Though the Goldilocks-like appellation is well suited for a variety of grapes—roughly half is planted to Rhône varietals, with dollops of Chardonnay, Riesling and Spanish and Italian grapes—Brander is tremendously bullish on what the Los Olivos District could do for Santa Barbara Cab. “We want to be the strongest Cabernet AVA south of Napa,” said Brander, not mincing words.

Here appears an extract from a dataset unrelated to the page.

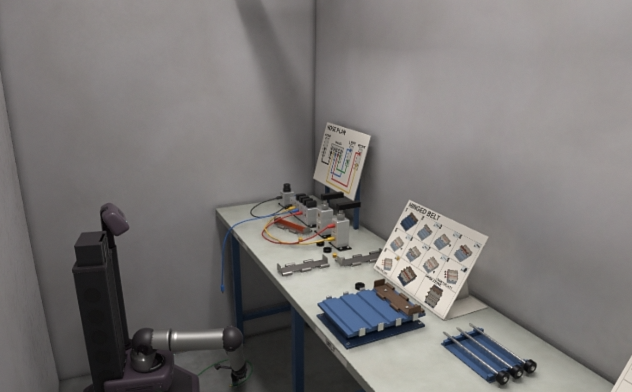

Last November, to bolster his prediction, Brander hosted a tasting of nine different producers from both Happy Canyon and the Los Olivos District, inviting me and both long-established estates—like Buttonwood and Gainey—and newer producers like Tanner Dafoe and Baehner Fournier. As we sipped from bottles new and aged—not to mention brown-bagged bottles that turned out to be from Napa and Bordeaux, France—the conversation focused a lot on whether Cab should include an herbaceous influence or not.

OLYMPUS DIGITAL CAMERABrander and most everyone at the table believed that, as in Bordeaux proper, there should be a touch of that character, a result of organic compounds known as pyrazines. “In my book, it’s one of those things that you want a little bit of,” said Brander. “The classic Bordeaux wines have pyrazines. But you have to have control. It’s a positive so long as it’s controlled.”

In tune with that appreciation, many winemakers present that day lamented that the modern consumer’s quest for ripe, jammy wines has rid many Cabernets of this elegant component. “We’ve moved away from the classic Napa vintages of the 1960s, ‘70s, and even the ‘80s,” said Brander. “They went to a riper style and obliterated the pyrazines.”

Most agreed that it will be quite some time for the everyday consumer to turn to Santa Barbara for Cab, but Brander is already seeing the shift, especially in places like New York City, where wine drinkers are open to exploration. “Educated markets are taking a second look at Santa Barbara Cabernet,” he explained. And now, thanks to the Los Olivos District, there’s a brand new lens for focusing on this promising category.